Radico Khaitan To Expand Royal Ranthambore Whisky In Canteen Stores Department
Royal Ranthambore has recorded a strong growth over the last two years and its entry into the CSD will accelerate this momentum, says the managing director.

Radico Khaitan Ltd. will expand the presence of its Royal Ranthambore Whisky in the canteen stores department — retail outlets under the Ministry of Defence in military bases that provide consumer goods to the troops at a cheaper price.

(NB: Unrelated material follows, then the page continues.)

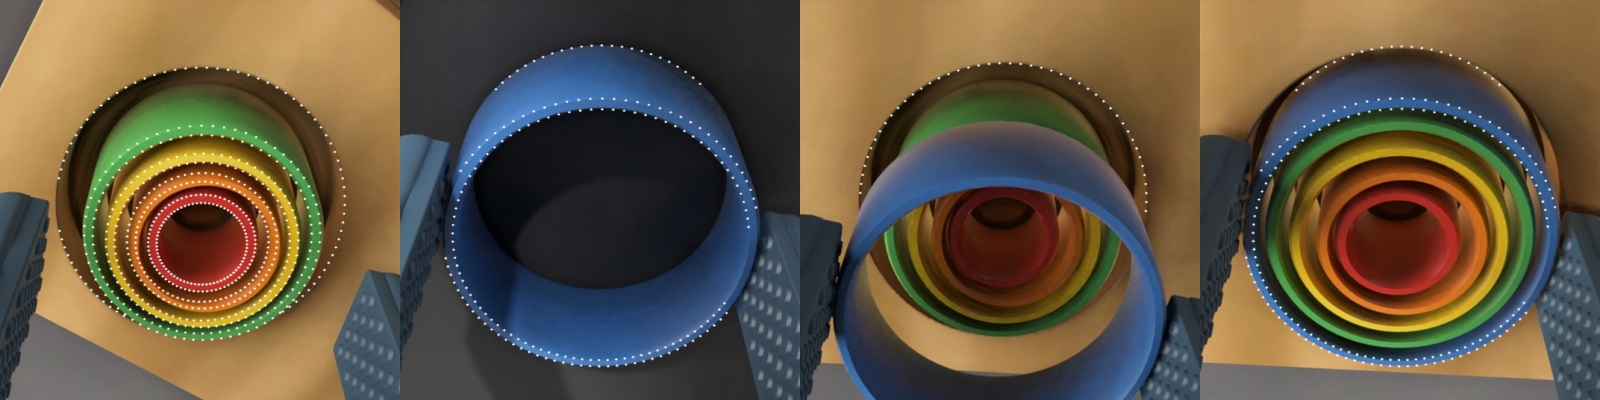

The move comes at a time when Royal Ranthambore has witnessed an "exceptional growth" since its launch in 2021, according to an exchange filing on Thursday. "The brand has quickly gained popularity, fuelled by the increasing consumer preference for premium Indian spirits."
The liquor maker has led India's premiumisation trend, with luxury and semi-luxury brands contributing Rs 100 crore in net sales in the third quarter of the current financial year and Rs 250 crore in the first nine months of the fiscal, it said.
Due to high demand in both domestic and international markets, the company is expecting to cross Rs 500 crore in net sales in the next fiscal.
"Royal Ranthambore has recorded a strong growth over the last two years and its entry into the CSD will accelerate this momentum in the future," Managing Director Abhishek Khaitan said. "This expansion aligns with our vision to strengthen our luxury & semi-luxury brand portfolio and cater to evolving consumer preferences."
Q3 Performance
Radico Khaitan's net profit rose 27% to Rs 95.5 crore in the third quarter from Rs 75.2 crore in the year-ago period. Revenue from operations rose 8% to Rs 4,440.9 crore in the October–December period from Rs 4,111.2 crore in the same period of the previous fiscal.
Radico Khaitan's total Indian made foreign liquor volume reached 8.36 million cases for the quarter under review, a 15% increase year-on-year.
Shares of Radico Khaitan closed 8.87% higher at Rs 2,195.70 apiece on the National Stock Exchange, compared to a 0.09% fall in the benchmark Nifty. The stock has risen 36.51% in the last 12 months.
Nine out of the 12 analysts tracking the company have a 'buy' rating on the stock, two recommend 'hold' and one suggests 'sell', according to Bloomberg data. The average of 12-month analysts' price targets implies a potential upside of 13.3%.